Health Care

Delaware becomes 11th state to allow assisted suicide

Delaware Gov. Matt Meyer (D) signed legislation on Tuesday to legalize physician-assisted suicide for some terminally ill patients, making his state the 11th to allow medical aid in dying after nearly a decade of debate on the issue.

“This law is about compassion, dignity, and respect,” Meyer said in a statement. “It gives people facing unimaginable suffering the ability to choose peace and comfort, surrounded by those they love.”

Under the new law, which takes effect next year, adult, mentally-capable patients who have been diagnosed with a terminal illness and are expected to die within six months can request and self-administer medication to end their lives.

Delaware joins 10 other states — California, Colorado, Hawaii, Maine, Montana, New Jersey, New Mexico, Oregon, Vermont and Washington — and Washington, D.C., which already have similar laws, commonly referred to under the phrases “death with dignity” or “medical aid in dying.”

Oregon was the first in 1994, but most of the laws have come about in the past decade, while Delaware lawmakers battled over the proposal. The Legislature narrowly rejected the measure last year, but Meyer pressed for its passage this session.

Delaware patients considering assisted suicide must be presented with other options for end-of-life care, including comfort and palliative care, and hospice and pain control, under the new law, and the state will require two waiting periods and a second medical opinion on their prognoses before the lethal medication can be prescribed to them.

Meyer and supporters of the measure hailed its passage as removing politics from a deeply personal decision.

“(The law) is about honoring the autonomy and humanity of those facing unimaginable suffering from terminal illness,” State Senate Majority Leader Bryan Townsend (D) said in a statement. “This legislation exists due to the courage of patients, family members, and advocates who have shared deeply personal stories of love, loss and suffering.”

The National Right to Life and other critics argued that death should not be an option for desperate patients, though.

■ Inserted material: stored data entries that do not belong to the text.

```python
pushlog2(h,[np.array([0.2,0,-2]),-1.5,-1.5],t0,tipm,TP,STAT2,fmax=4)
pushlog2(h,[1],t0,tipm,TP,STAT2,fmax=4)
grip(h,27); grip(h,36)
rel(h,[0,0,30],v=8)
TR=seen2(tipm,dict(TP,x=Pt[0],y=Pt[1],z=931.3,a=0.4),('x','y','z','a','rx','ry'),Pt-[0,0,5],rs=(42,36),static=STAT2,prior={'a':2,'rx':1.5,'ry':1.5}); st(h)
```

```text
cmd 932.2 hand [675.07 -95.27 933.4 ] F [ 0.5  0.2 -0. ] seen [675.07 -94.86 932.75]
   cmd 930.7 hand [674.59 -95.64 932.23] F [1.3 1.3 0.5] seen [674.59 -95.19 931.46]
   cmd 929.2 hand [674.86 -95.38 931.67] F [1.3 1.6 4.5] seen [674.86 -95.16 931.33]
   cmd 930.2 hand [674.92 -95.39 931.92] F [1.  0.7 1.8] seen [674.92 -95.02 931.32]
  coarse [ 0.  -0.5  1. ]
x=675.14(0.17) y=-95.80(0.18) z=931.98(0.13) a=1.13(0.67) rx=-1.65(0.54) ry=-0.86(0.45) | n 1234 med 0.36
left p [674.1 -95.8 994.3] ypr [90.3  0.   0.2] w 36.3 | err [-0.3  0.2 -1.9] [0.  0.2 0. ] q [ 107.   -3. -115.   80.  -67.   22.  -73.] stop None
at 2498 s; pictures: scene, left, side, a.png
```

“The horror of assisted suicide is that many of the most vulnerable in our society are pressured to ‘choose’ assisted suicide which normalizes a culture of death — devaluing the lives of the disabled, elderly and chronically ill,” Right to Life president Carol Tobias said in a statement on the Delaware law. “As society attitudes shift, legalization creates a ‘duty to die’ mindset and puts our most vulnerable members of society at risk.”